French business executive (born 1954)

Ross McInnes (born 8 March 1954) is a French business executive, and the chairman of Safran since 2015. He has been a director of Engie since 2018

== Early life ==

McInnes was born on 8 March 1954, in Kolkata, India, to Australian parents. His family settled in Paris in 1965. McInnes went to school at the Lycée Janson de Sailly, graduating in 1972 with a French Baccalaureate. He then studied PPE (Politics, Philosophy and Economics) at St John's College, University of Oxford.

== Career ==

McInnes started his career in 1977 in London and then in Rio de Janeiro with the bank Kleinwort Benson, then joined Continental Bank (which became part of Bank of America) as part of the corporate finance team, working in Chicago and in Paris.

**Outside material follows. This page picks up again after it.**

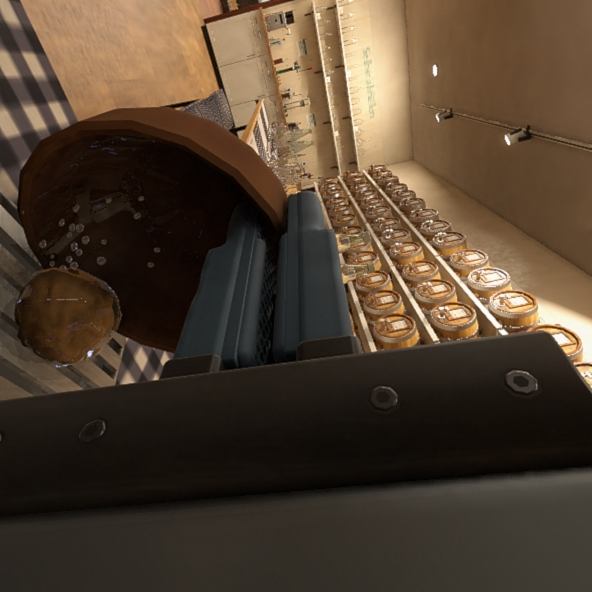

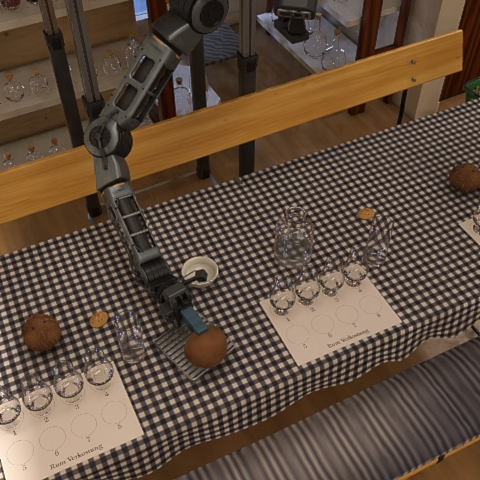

In 1989, he moved to the industrial sector, being named chief financial officer of Ferruzzi Corporation of America, then held the same position with Eridania Béghin-Say. McInnes joined Thomson-CSF (now Thales) in 2000 as senior vice president and CFO. He subsequently joined the PPR group as senior vice president for Finance and Strategy, before being named to the supervisory board of Générale de Santé. On request from this board, he served as interim chairman of the company's Management Board from March to June 2007. He was then named vice chairman of Macquarie Capital Europe, a company specialized in infrastructure investments.

=== Safran ===
McInnes joined Safran in March 2009 as executive vice president, economic and financial affairs and was named deputy chief executive officer, Finance in 2011. On 5 December 2014, the board of Safran approved in principle the appointment of McInnes as chairman of the board.

On 25 February 2015, he was appointed by the French Ministry of Foreign Affairs as Special Representative for relations with Australia. His mission is to strengthen bilateral trade and promote France's attractiveness to Australian investors.

==Honours==
McInnes was made a Chevalier (Knight) of the Légion d'honneur in 2008, and was promoted to Officier in 2017.